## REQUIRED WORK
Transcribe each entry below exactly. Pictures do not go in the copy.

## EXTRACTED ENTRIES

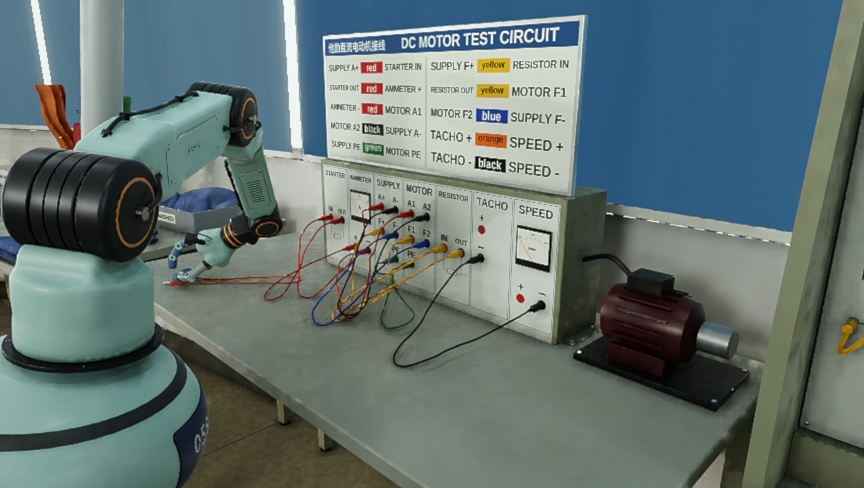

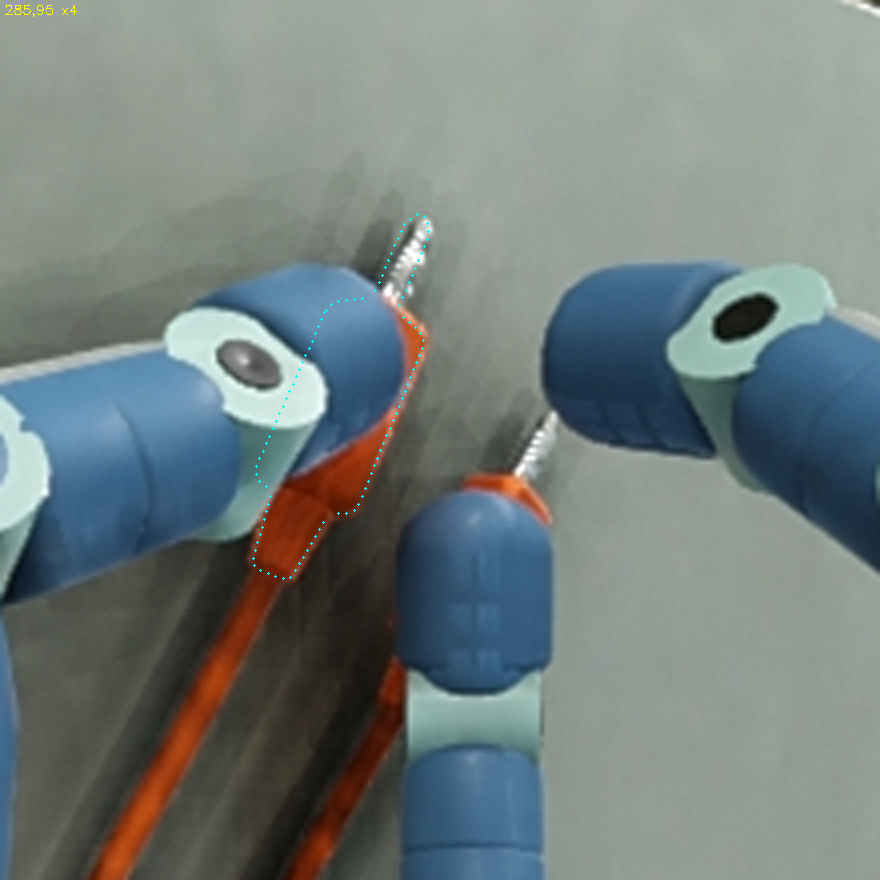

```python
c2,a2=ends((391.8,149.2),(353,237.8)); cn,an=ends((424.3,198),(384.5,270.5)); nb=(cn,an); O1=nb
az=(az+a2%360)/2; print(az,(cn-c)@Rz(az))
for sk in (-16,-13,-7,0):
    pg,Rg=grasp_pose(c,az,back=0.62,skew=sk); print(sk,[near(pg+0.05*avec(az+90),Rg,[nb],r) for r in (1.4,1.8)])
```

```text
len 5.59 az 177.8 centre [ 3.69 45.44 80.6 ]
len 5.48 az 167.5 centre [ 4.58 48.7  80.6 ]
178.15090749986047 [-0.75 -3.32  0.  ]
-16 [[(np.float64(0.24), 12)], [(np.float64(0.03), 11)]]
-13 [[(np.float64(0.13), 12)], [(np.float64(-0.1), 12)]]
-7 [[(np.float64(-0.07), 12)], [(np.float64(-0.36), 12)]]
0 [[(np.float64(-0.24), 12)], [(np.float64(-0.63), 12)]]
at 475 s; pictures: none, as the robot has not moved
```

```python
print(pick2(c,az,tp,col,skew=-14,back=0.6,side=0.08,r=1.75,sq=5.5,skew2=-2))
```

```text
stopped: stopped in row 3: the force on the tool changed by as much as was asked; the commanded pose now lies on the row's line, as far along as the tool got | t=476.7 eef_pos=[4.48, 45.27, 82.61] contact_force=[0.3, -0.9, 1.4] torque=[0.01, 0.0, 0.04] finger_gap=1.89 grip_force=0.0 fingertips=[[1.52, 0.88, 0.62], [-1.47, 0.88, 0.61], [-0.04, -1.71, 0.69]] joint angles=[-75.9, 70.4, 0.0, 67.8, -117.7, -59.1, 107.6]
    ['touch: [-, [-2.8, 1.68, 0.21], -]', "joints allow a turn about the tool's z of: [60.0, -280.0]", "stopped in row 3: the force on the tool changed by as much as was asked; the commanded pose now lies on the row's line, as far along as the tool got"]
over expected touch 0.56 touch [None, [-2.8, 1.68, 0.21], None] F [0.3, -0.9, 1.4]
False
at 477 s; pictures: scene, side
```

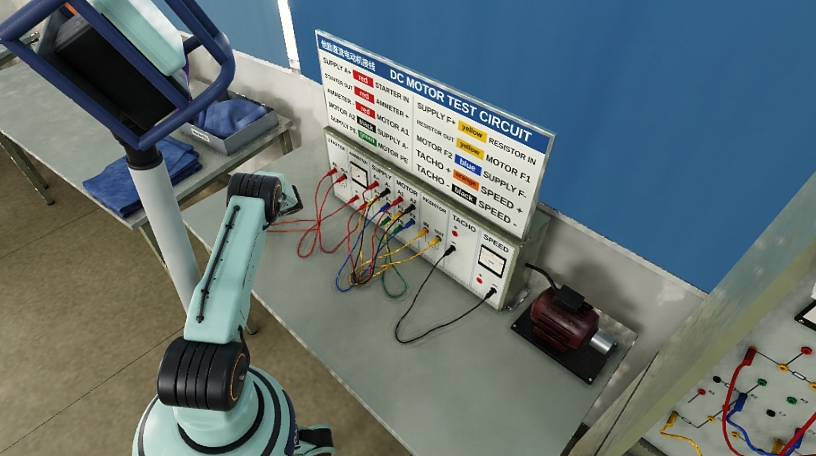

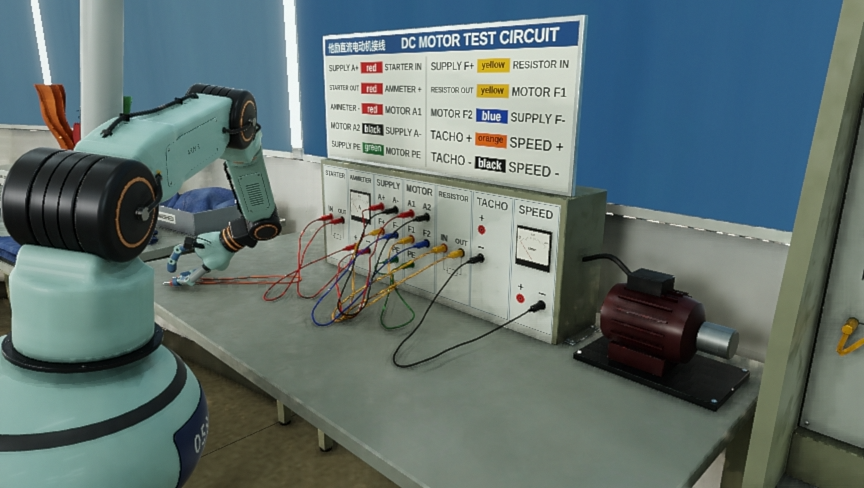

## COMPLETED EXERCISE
```python
c2,a2=ends((391.8,149.2),(353,237.8)); cn,an=ends((424.3,198),(384.5,270.5)); nb=(cn,an); O1=nb
az=(az+a2%360)/2; print(az,(cn-c)@Rz(az))
for sk in (-16,-13,-7,0):
    pg,Rg=grasp_pose(c,az,back=0.62,skew=sk); print(sk,[near(pg+0.05*avec(az+90),Rg,[nb],r) for r in (1.4,1.8)])
```

```text
len 5.59 az 177.8 centre [ 3.69 45.44 80.6 ]
len 5.48 az 167.5 centre [ 4.58 48.7  80.6 ]
178.15090749986047 [-0.75 -3.32  0.  ]
-16 [[(np.float64(0.24), 12)], [(np.float64(0.03), 11)]]
-13 [[(np.float64(0.13), 12)], [(np.float64(-0.1), 12)]]
-7 [[(np.float64(-0.07), 12)], [(np.float64(-0.36), 12)]]
0 [[(np.float64(-0.24), 12)], [(np.float64(-0.63), 12)]]
at 475 s; pictures: none, as the robot has not moved
```

```python
print(pick2(c,az,tp,col,skew=-14,back=0.6,side=0.08,r=1.75,sq=5.5,skew2=-2))
```

```text
stopped: stopped in row 3: the force on the tool changed by as much as was asked; the commanded pose now lies on the row's line, as far along as the tool got | t=476.7 eef_pos=[4.48, 45.27, 82.61] contact_force=[0.3, -0.9, 1.4] torque=[0.01, 0.0, 0.04] finger_gap=1.89 grip_force=0.0 fingertips=[[1.52, 0.88, 0.62], [-1.47, 0.88, 0.61], [-0.04, -1.71, 0.69]] joint angles=[-75.9, 70.4, 0.0, 67.8, -117.7, -59.1, 107.6]
    ['touch: [-, [-2.8, 1.68, 0.21], -]', "joints allow a turn about the tool's z of: [60.0, -280.0]", "stopped in row 3: the force on the tool changed by as much as was asked; the commanded pose now lies on the row's line, as far along as the tool got"]
over expected touch 0.56 touch [None, [-2.8, 1.68, 0.21], None] F [0.3, -0.9, 1.4]
False
at 477 s; pictures: scene, side
```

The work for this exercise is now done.